Somewhere Between (ABC, July 24th)
In the dead of summer, a paranormal procedural can be as refreshing as a glass of ice water. ABC will slake your thirst with this Americanized version of a Korean-made smash: Paula Patton plays a mother who lives through the nightmare of her daughter’s murder, and then mysteriously awakens one morning to find that it’s two weeks earlier and her girl is alive again. With the clock ticking and police rolling their eyes, she’s in a race against time to prevent the same fate from befalling her daughter — and taking her, too. A good murder mystery with a sci-fi hook is one of life’s simple pleasures; if ABC plays their cards right, they could have a new sleeper hit on their hands.

Snowfall (FX, July 5th)
Cheap, strong and easy to produce, crack cocaine hit Los Angeles like a virus in 1983, leaving a trail of broken lives in its wake. Boyz n the Hood director John Singleton’s saga takes place in that pivotal cultural moment when a hot new product triggered a huge spike in the city’s dealing economy and kicked the War on Drugs into high gear.

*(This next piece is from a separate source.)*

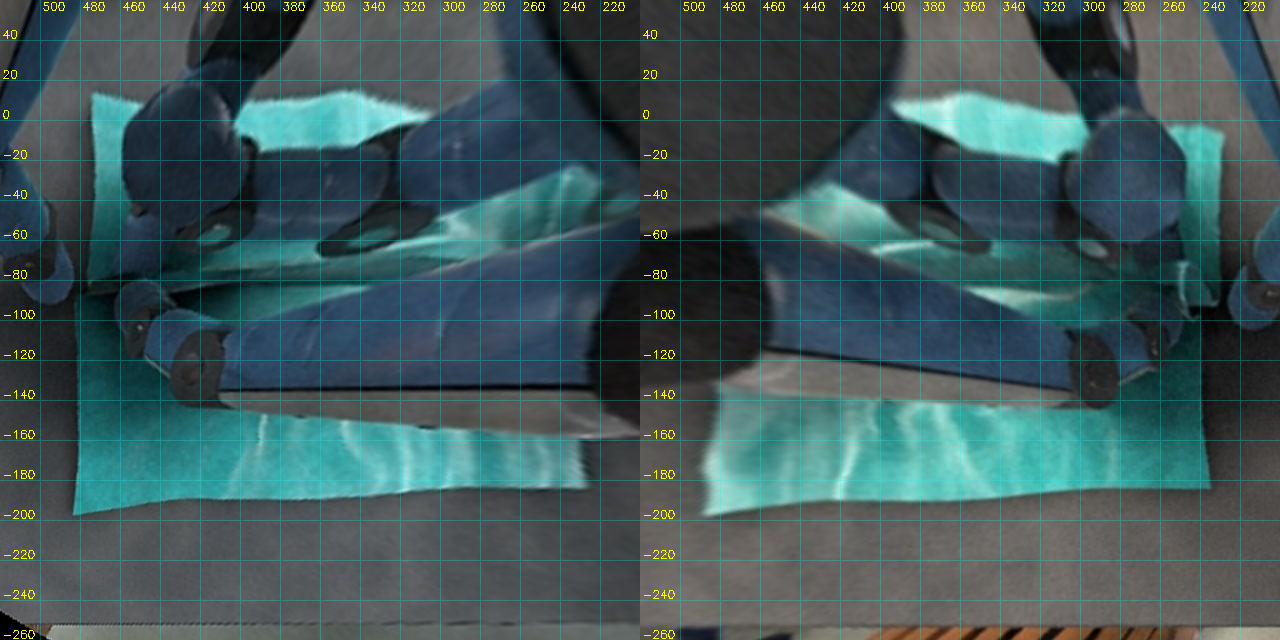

The show expands its focus to include an untested teen pusher, a zealous CIA operative, a conflicted lucha libre wrestler and a Mexican kingpin’s gorgeous daughter. From these lives, Singleton aims to form a portrait of a specific time and place, and from it, a diagnosis of its troubles. Dare we invoke the name of The Wire?

Tour de Pharmacy (HBO, July 8th)
Andy Samberg and Murray Miller made an utter mockery out of professional tennis in their “30 For 30” send-up 7 Days In Hell, and their new sports mockumentary sets its Eighties-era videotape lens on the scandal-tinged Tour de France. Samberg and a magnificently goateed Orlando Bloom (portraying a character named JuJu Peppi, naturally) lead the pack of artificially-enhanced racers, with eclectic array of competitors featuring Daveed Diggs, Dolph Lundgren, John Cena and Will Forte will joining them on the racetrack. (Did you think Lance Armstrong wouldn’t make a good-natured cameo appearance to poke fun at his own checkered past? Think again.) If it’s half as ludicrous as 7 Days – which included an extended computer-animated sequence of a Swedish prison orgy – it should be a winner.

Will (TNT, July 10th)
Before he was such stuff as drowsy high-school English class lectures are made of, ol’ William Shakespeare was a sexy young horndog. The latest entry in the proud tradition of TV shows imagining hotter versions of historical figures joins Billy Shakes in his early twenties, as the untested playwright first began to seize the London theatre world’s attention. It takes a reverent stance towards the Bard as a genius, iconoclast and insatiable love-machine, chronicling his romancing a series of grateful maidens in between writing a play or three. Call it Shakespeare in Lust.